Question

${10^{24}}$ molecules of solute are dissolved in ${10^{25}}$ molecules of solvent, the mole fraction of solute in solution is:
A. $0.09$
B. $0.08$
C. $0.07$
D. $0.9$

Answer 1

Mole can be defined as the amount of substance that contains as many elementary entities as there are atoms in $0.012{\text{kg}}$ of carbon-12. The entities may be atoms, molecules, ions or other particles. Mole fraction is the number of moles of solute divided by the total number of moles in the solution.

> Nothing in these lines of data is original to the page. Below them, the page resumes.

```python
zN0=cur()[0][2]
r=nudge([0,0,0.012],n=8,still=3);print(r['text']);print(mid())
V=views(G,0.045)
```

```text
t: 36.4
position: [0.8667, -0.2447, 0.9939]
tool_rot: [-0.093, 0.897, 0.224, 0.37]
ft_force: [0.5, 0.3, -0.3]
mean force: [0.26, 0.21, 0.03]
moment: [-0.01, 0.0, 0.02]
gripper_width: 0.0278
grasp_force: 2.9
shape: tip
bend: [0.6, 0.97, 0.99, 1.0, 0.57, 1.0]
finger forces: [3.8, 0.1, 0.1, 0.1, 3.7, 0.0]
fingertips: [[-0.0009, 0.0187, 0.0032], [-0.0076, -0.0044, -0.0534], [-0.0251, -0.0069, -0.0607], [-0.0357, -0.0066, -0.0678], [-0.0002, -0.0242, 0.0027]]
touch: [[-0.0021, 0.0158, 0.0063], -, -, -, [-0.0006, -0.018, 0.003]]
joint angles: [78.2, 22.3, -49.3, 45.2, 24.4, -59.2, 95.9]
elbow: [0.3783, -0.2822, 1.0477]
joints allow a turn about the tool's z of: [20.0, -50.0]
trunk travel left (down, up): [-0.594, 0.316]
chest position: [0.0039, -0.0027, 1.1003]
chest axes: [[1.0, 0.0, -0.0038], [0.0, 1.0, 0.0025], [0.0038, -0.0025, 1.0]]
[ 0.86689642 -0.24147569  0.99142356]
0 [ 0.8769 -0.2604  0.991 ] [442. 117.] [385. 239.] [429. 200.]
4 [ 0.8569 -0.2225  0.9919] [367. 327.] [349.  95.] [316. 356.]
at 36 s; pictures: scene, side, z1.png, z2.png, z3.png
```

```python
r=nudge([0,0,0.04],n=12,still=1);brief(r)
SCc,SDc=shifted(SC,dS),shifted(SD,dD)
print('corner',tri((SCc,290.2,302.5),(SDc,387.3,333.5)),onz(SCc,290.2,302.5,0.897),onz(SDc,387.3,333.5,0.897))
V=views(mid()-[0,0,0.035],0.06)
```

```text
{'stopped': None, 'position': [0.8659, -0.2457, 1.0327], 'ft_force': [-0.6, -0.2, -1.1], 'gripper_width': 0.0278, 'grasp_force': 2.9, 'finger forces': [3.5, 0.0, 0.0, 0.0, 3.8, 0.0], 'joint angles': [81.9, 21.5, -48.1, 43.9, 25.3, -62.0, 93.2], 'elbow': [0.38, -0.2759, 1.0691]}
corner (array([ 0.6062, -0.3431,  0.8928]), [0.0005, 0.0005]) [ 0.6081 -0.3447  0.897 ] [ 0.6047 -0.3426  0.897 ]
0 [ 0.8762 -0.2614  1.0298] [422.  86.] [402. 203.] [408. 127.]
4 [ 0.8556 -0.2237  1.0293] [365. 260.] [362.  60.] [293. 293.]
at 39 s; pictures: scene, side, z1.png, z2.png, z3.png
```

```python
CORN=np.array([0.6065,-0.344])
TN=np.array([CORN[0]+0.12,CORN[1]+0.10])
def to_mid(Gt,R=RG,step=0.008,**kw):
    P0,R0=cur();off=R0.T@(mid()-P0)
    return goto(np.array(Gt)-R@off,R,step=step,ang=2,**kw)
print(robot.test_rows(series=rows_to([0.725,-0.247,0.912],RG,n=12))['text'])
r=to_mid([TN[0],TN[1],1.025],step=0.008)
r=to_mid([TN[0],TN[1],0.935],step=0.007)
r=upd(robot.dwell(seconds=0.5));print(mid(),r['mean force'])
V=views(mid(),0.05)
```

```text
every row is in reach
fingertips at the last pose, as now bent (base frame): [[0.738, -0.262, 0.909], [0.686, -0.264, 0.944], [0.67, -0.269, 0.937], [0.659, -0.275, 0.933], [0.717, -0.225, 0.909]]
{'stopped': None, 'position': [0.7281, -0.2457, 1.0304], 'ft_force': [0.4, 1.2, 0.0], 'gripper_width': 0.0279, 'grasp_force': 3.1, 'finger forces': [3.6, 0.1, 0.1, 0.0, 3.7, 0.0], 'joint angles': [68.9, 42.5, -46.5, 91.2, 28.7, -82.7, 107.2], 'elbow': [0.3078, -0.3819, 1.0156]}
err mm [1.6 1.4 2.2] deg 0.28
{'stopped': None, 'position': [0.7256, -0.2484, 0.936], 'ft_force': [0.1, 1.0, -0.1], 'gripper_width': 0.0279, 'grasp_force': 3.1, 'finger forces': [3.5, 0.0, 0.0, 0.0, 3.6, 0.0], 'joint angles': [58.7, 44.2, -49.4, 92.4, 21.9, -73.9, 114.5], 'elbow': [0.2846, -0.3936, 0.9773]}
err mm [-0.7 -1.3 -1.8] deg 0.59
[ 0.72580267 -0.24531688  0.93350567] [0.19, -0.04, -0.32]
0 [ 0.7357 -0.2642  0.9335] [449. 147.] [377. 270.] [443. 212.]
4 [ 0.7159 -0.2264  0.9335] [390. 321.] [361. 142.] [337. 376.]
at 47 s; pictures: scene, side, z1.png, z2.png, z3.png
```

Complete step by step answer:
A mole is a certain amount of material corresponding to a specified number of molecules, atoms, electrons, or any other specified types of particles. The word has been introduced by William Ostwald. Later mole has been approved as an SI unit. In the SI system, a mole is composed of $6.022 \times {10^{23}}$ molecules. This number is called Avogadro number.
Number of moles can be represented as mass divided by molecular weight.
Mole fraction is simply the number of moles of a particular compound in a mixture or solution divided by the total number of moles in the mixture of solution.
Let’s consider the solute is named as A and the solvent is named as B. Number of moles of solute A is denoted by ${{\text{n}}_{\text{A}}}$ and number of moles of solvent B is denoted by ${{\text{n}}_{\text{B}}}$.
Therefore mole fraction of A can be expressed as:
${{\text{X}}_{\text{A}}} = \dfrac{{{{\text{n}}_{\text{A}}}}}{{{{\text{n}}_{\text{A}}} + {{\text{n}}_{\text{B}}}}}$
It is given that ${{\text{n}}_{\text{A}}} = {10^{24}}$and ${{\text{n}}_{\text{B}}} = {10^{25}}$.
Substituting these values in the above equation, we get
${{\text{X}}_{\text{A}}} = \dfrac{{{{10}^{24}}}}{{{{10}^{24}} + {{10}^{25}}}} = \dfrac{{{{10}^{24}}}}{{1.1 \times {{10}^{25}}}} = 0.09$
Therefore option A is correct.

Additional information- Mole fraction is temperature independent. A mixture of known mole fractions can be prepared by weighing the masses of constituents. When ideal gases are mixed, mole fraction can be expressed as ratio of partial pressure to total pressure of mixture.

Note:
Concentration can also be derived from the number of moles. Concentration generally refers to the quantity of some substance per unit volume. Mass per unit volume, moles per unit volume, parts per million, parts per million by volume, molarity, molality and normality are some ways of expressing concentration.